Allongée, je serrais mon sac comme une vieille peluche, osant lui réclamer une petite lune et un maigre réconfort. Je me suis endormie.

Sur les coups de sept heures moins dix, j’ai senti une main sur mon épaule. Une petite secousse. J’ai levé les yeux, il était là. J’ai répondu à son sourire et c’est là que tout a commencé.

Son visage était fou. Il m’a dit on peut y aller. Tout va mieux. Alors je l’ai suivi. La porte, le parking. La Seine qui se levait. Je l’écoutais me raconter ses heures d’absence. Me dire t’étais si mignonne à dormir sur le banc de la salle d’attente. Il devait être si froid.

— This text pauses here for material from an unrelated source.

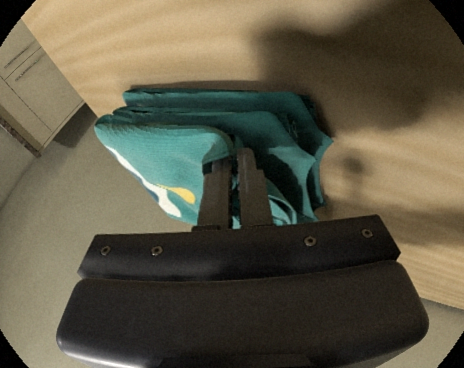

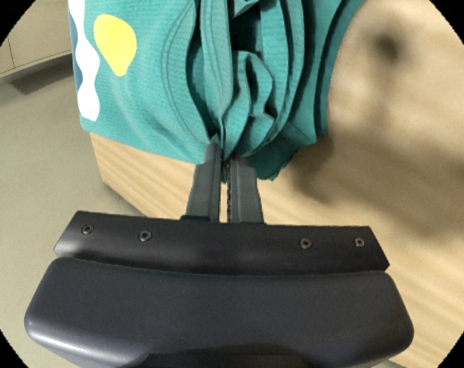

Oui, il l’était. Mais tu sais je m’en fous. Et puis je m’en fous aussi de ta mauvaise santé, de ta mauvaise haleine, de ton trop plein de tabac. Je m’en fous que ton corps soit mal en point et que tes organes soient rongés. Je la rongerai ta maladie moi. Je sucrerai dix fois trop mes cafés et je resterai près de toi des heures durant. J’accepterai les peurs, les malaises, les pompiers, les piqûres, la vieillesse. On va cavaler, mon homme. On aura de la gueule.

On a marché, avec ou sans comète dans le ciel, avec ou sans sucre dans le sang. Le silence se faisait, l’amour aussi. Il y a des verres d’alcool qui vous portent bonheur et des nuits insensées qui vous changent toute une vie. Alors on a pensé à ne plus jamais se quitter.